Dhaka, Bangladesh (BBN)-The provisioning shortfall against loans, particularly ones, in the country’s banking system has dropped by 18.13 per cent in the fourth quarter of 2019 on the back of lower growth in default loans.
The overall shortfall came down to BDT 66.55 billion as on December 31 of the last calendar year from BDT 81.29 billion three months ago.
However, the shortfall edged up by 0.61 per cent year on year — to BDT 66.55 billion in 2019 from BDT 66.15 billion a year earlier.
Talking to the BBN, a senior official of the Bangladesh Bank (BB) said lower growth in non-performing loans (NPLs) pushed down the volume of provisioning shortfall with the banks significantly during the period.
The NPLs dropped by nearly 19 per cent to BDT 943.31 billion as on December 31 of 2019 from BDT 1,162.88 billion three months ago.
Also, the share of classified loans in the total outstanding loans came down to 9.32 per cent as on December 31 in 2019 from 11.99 per cent three months back. The figure was 10.30 per cent on December 31, 2018.

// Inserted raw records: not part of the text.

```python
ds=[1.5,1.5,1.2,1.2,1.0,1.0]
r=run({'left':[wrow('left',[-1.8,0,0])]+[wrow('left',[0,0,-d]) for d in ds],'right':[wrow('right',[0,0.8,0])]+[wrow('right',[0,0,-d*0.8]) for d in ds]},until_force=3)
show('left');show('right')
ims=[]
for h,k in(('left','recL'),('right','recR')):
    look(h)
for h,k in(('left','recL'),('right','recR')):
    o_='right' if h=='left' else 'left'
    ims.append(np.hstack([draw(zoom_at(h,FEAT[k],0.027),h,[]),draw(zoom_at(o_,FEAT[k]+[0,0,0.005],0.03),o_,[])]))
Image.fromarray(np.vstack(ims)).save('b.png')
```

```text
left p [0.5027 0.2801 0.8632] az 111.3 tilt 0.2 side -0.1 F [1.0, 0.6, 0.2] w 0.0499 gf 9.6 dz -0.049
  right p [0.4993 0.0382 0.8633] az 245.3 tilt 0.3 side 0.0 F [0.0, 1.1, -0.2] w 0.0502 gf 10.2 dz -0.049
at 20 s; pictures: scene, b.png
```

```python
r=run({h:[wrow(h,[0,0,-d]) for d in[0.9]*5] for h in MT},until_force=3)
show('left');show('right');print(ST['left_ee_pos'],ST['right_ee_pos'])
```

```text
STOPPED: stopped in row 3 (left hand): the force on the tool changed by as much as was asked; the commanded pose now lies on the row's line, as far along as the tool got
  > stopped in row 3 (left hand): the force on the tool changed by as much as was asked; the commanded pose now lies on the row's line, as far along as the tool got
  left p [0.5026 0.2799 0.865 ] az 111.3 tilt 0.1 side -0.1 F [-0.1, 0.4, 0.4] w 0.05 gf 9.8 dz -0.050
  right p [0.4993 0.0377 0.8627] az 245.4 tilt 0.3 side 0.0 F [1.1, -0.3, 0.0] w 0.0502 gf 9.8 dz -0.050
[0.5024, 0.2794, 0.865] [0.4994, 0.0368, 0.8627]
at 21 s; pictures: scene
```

The state-owned commercial banks (SoCBs) have faced more provisioning shortfall than their private counterparts, the central banker added.
A total of 11 banks, out of 59, have failed to make the requisite provision against non-performing loans mostly in the Q4 from October to December of 2019.
That number was 12 in the third quarter (July-September) of 2019.
Under the central bank regulations, the banks have to make 0.25 per cent to 5.0 per cent provisions against loans in general category, 20 per cent in substandard category, 50 per cent against doubtful loans and 100 per cent in bad or loss category.
The banks usually make the required provisions against both classified and unclassified loans from their operating profits in order to mitigate risks.